Mgff: Marco D’Amore, essere napoletano è “uno state of mind”

A Catanzaro già da qualche giorno – ieri sera ha presentato insieme al “socio” di scrittura, Francesco Ghiaccio, “Dolcissime”

«Sarei stato napoletano anche se fossi nato a Timbuctu». A dirlo di sé è stato Marco D’Amore, casertano di nascita, spiegando come sia «uno state of mind», un modo di essere, l’essere napoletano. L’occasione è stata questa mattina alla presentazione del suo primo film da regista, “L’immortale” che sarà proiettato questa sera in concorso al diciassettesimo Magna Graecia film festival.

A Catanzaro già da qualche giorno – ieri sera ha presentato insieme al “socio” di scrittura, Francesco Ghiaccio, “Dolcissime” -, D’Amore non ha richiesto troppo l’intervento di Antonio Capellupo per introdurre il proprio film, rivelando, vero fiume in piena, tanta voglia di raccontarsi. A partire dalla serie tv “Gomorra” che non lo ha tenuto a battesimo, ma di certo gli ha dato una notorietà non indifferente, che non deve però influenzare nei giudizi su “L’immortale”, poiché con questo film D’Amore vuole puntare a fare un salto, una sorta di ponte tra la serialità e il cinema in sala.

«Il rischio più forte era di pensare di poter spostare il pubblico dal salotto di casa in sala – ha ammesso -. Eppure è stata una scommessa vinta, grazie anche alla lungimiranza di Nicola Maccanico e Riccardo Tozzi», rispettivamente ceo di Vision Distribution e fondatore di Cattleya, che hanno permesso la realizzazione del progetto.
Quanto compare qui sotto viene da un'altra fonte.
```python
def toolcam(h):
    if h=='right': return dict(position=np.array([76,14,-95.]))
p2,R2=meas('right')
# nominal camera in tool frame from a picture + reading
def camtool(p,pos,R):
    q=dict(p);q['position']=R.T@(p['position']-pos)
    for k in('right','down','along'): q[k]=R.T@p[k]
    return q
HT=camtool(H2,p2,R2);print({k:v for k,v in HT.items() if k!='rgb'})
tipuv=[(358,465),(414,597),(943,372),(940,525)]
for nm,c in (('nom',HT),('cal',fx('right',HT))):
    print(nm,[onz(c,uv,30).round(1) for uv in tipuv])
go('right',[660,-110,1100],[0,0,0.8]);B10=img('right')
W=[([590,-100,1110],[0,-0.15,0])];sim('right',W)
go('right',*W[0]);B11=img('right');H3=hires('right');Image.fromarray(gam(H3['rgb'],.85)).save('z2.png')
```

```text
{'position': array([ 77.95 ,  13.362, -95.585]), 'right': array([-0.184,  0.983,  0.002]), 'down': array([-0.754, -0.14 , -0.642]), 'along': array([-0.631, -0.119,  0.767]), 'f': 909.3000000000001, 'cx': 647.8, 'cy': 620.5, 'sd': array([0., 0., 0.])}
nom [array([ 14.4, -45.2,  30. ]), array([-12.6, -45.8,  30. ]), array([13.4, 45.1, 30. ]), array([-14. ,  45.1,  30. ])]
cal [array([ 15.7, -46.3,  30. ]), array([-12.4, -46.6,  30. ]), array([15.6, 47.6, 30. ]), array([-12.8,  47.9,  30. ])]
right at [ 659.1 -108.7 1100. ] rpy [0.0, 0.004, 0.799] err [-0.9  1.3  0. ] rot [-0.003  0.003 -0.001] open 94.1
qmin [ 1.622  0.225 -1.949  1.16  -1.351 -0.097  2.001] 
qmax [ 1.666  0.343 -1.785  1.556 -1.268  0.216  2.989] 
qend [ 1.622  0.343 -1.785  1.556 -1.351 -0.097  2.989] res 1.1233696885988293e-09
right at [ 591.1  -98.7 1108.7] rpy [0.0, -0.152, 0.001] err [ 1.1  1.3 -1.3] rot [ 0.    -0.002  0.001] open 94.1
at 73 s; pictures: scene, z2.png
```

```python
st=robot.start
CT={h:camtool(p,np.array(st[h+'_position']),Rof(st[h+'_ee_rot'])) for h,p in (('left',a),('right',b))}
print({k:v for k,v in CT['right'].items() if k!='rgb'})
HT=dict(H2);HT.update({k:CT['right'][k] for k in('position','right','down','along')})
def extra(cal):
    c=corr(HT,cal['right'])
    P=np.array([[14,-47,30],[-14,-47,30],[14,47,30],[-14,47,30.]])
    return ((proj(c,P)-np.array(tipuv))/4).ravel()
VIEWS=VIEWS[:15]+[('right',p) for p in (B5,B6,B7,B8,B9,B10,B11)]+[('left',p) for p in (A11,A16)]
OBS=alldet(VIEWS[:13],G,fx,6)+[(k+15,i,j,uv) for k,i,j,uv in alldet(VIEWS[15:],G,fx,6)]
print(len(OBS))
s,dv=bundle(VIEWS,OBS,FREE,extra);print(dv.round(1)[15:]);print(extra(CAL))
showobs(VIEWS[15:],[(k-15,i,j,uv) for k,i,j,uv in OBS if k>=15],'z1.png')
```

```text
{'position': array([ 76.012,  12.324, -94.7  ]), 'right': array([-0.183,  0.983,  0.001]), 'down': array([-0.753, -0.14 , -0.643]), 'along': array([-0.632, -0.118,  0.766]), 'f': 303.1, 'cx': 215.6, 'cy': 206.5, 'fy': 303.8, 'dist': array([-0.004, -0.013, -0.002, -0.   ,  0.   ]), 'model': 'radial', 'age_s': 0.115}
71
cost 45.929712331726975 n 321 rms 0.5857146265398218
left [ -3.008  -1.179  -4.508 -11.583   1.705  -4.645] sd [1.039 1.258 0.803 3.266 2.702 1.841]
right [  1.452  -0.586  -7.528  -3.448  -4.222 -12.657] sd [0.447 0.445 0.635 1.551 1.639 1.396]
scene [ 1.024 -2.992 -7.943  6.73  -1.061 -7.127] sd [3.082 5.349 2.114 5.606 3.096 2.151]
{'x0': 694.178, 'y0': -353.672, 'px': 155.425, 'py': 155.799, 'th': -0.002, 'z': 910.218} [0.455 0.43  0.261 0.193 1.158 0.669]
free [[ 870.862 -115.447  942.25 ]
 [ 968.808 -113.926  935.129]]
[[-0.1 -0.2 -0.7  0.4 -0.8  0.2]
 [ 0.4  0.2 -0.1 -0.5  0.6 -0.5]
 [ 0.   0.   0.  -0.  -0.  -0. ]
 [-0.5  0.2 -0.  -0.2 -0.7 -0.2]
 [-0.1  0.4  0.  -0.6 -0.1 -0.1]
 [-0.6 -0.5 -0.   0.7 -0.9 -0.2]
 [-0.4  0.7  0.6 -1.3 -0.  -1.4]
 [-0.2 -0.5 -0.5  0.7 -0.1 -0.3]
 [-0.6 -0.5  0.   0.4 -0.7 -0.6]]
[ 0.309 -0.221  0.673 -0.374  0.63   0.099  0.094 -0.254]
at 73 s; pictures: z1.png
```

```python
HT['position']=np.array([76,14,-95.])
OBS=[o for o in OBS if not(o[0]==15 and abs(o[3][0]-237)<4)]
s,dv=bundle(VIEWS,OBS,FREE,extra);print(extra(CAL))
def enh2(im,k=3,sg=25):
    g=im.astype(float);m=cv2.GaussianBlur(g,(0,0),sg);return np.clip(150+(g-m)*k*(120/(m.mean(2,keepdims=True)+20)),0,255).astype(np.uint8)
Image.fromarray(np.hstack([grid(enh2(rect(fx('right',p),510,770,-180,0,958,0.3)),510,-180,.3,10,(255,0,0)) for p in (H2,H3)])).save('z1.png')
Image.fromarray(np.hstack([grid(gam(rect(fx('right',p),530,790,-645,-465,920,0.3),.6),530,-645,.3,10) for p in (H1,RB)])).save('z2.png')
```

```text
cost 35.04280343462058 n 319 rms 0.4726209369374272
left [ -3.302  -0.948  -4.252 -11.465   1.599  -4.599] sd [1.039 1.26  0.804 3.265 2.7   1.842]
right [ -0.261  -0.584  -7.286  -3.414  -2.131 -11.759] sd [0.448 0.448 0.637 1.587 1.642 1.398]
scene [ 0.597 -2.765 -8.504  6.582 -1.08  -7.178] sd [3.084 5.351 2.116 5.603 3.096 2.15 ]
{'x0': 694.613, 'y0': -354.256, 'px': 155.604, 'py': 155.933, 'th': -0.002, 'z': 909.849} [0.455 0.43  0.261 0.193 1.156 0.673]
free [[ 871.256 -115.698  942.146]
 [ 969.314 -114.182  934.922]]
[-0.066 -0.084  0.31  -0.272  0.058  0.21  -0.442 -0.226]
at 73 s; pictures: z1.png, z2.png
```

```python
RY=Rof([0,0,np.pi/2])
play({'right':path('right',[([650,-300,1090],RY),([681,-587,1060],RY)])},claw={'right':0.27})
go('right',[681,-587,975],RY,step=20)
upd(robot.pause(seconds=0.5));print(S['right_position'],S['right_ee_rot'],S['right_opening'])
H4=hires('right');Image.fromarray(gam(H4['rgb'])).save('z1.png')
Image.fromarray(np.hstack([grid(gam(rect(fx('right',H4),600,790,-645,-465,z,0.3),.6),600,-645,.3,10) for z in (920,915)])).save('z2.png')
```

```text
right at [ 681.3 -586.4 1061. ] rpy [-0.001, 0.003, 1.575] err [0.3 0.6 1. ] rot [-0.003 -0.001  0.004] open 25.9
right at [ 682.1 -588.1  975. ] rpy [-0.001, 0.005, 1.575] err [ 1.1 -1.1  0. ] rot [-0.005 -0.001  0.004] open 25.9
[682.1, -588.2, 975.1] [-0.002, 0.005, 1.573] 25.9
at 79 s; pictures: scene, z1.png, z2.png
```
Non si tratta di uno spin-off, un prequel o simili, «è un progetto unico – ha tenuto a precisare -, è un racconto cinematografico, ma con una grammatica differente da quella di Gomorra».

Il film racconta infatti la formazione e i tempi attuali di Ciro Di Marzio, il personaggio che D’Amore interpreta nella serie televisiva – «La stesura della sceneggiatura risale a prima ancora che finisse la terza stagione» ha detto -, ma non è lineare come Gomorra, ci sono molti flashback e anche per le riprese sono state fatte delle scelte ben precise (macchina a mano o a spalla per la serie, steadicam per il film). Nel lungometraggio queste decisioni si traducono nell’emotività del personaggio, che nasce nel suo passato e che, nel presente raccontato, è impossibile, in una terra come la Lettonia. Il tempo che fu è quello di Ciro bambino, interpretato dal piccolo Giuseppe Aiello: «Un vero talento – ha affermato D’Amore -. Con la sua serietà , la sua dignità, quando gli chiesi un aggettivo con cui descriversi, al casting, disse che era “buono”, che per lui, di Scampìa, è una dichiarazione». Già, il quartiere dove si nasce, che sembra pregiudicare ogni futuro: «E’ una questione di opportunità. Io e Ciro Di Marzio siamo coetanei – ha spiegato l’attore e regista -, con la differenza che io ho potuto studiare, andare fuori, viaggiare, lui no».